NCA and SAMA Dual Compliance for Banks and Fintech

HM

Hisham Mir

May 30, 2026

NCA and SAMA Dual Compliance for Banks and Fintech

Most Saudi financial institutions discover the problem the same way: they finish a SAMA compliance programme, feel done, and then learn the National Cybersecurity Authority has its own mandatory requirements they have not touched. Or the reverse they treat the NCA's controls as the whole job and miss the maturity-level evidence SAMA's supervisors expect. SecurityWall NCA ECC Checklist and SAMA Compliance Checklist can assist you with initial vetting.

If you are a bank, fintech, payment company, BNPL provider, or financing company operating in the Kingdom, you almost certainly answer to both. SAMA the Saudi Central Bank regulates your sector through its Cyber Security Framework.
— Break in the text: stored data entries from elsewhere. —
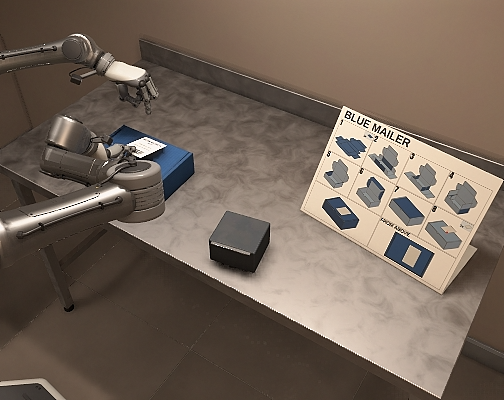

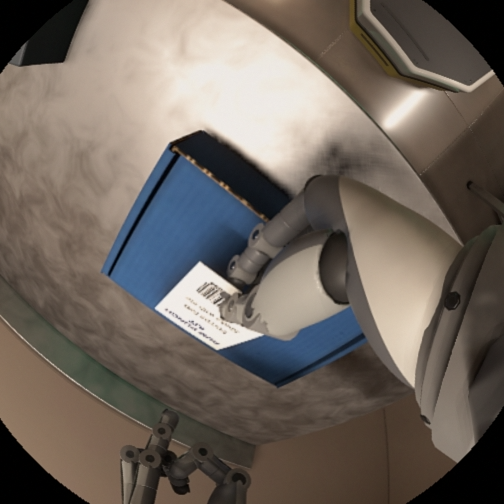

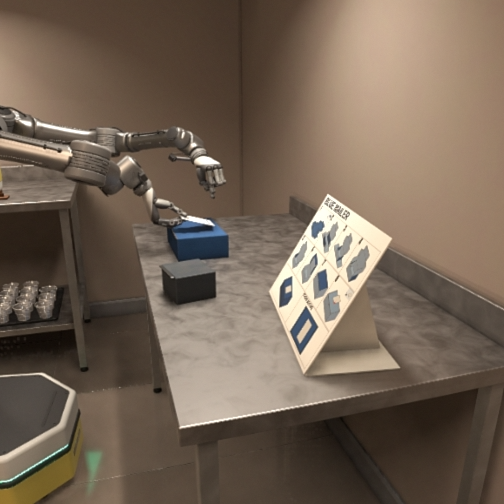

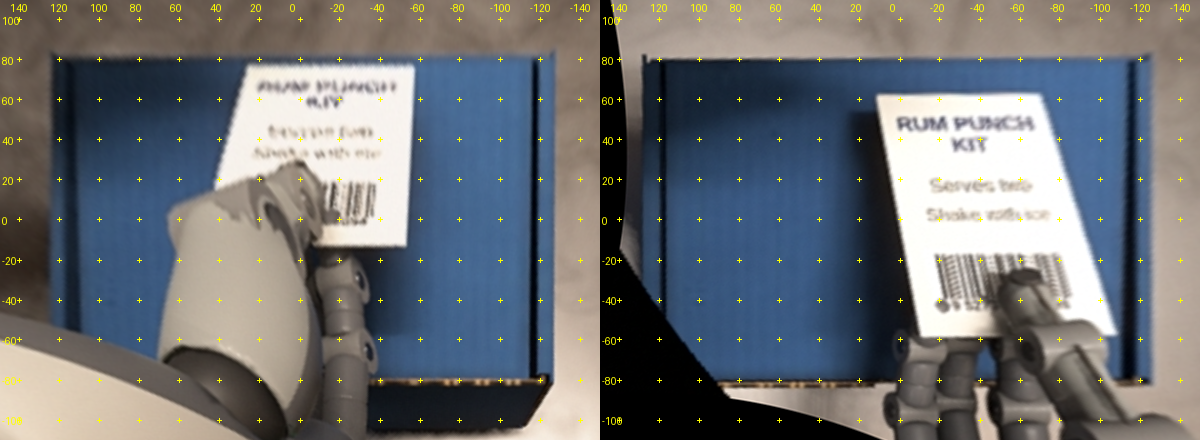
The NCA regulates you as part of the national cybersecurity regime, through the ECC if you are critical infrastructure or NCNICC-1:2025 if you are not. Meeting one does not satisfy the other, and no single piece of guidance has explained how to handle both together. This article does.

The good news is that the two frameworks share a large common core, so the right approach is not two separate projects it is one control environment, built to the union of both, with evidence mapped across each. Below: why both apply, exactly what overlaps and what does not, how one penetration testing can serve both, the order to tackle things in, who specifically is caught by both, and the gaps that appear when companies focus on one and ignore the other.

  1. Why Saudi Financial Institutions Must Comply With Both
  2. The NCA vs SAMA Framework Map — Overlap and Difference
  3. Penetration Testing Under Both — One Test, Two Needs
  4. The Priority Order for Implementation
  5. Who Specifically Must Comply With Both?
  6. Common Gaps When You Focus on One and Ignore the Other
  7. How SecurityWall Handles Dual Compliance

Why Saudi Financial Institutions Must Comply With Both

The two regulators have different jobs, and you sit at the intersection.

SAMA is your sector regulator. Its Cyber Security Framework, established in 2017, sets cybersecurity expectations for the financial institutions SAMA supervises and it is enforced through supervisory review, self-assessment, and a maturity model that organisations are expected to progress along. If SAMA licenses or regulates you, the CSF applies.

The NCA is the national cybersecurity authority, with a mandate that spans the whole Kingdom. Financial institutions come under the NCA in one of two ways: through the Essential Cybersecurity Controls (ECC) if they are classed as Critical National Infrastructure which most established banks are or through NCNICC-1:2025 if they are a non-CNI private-sector entity, which is where many smaller fintechs land.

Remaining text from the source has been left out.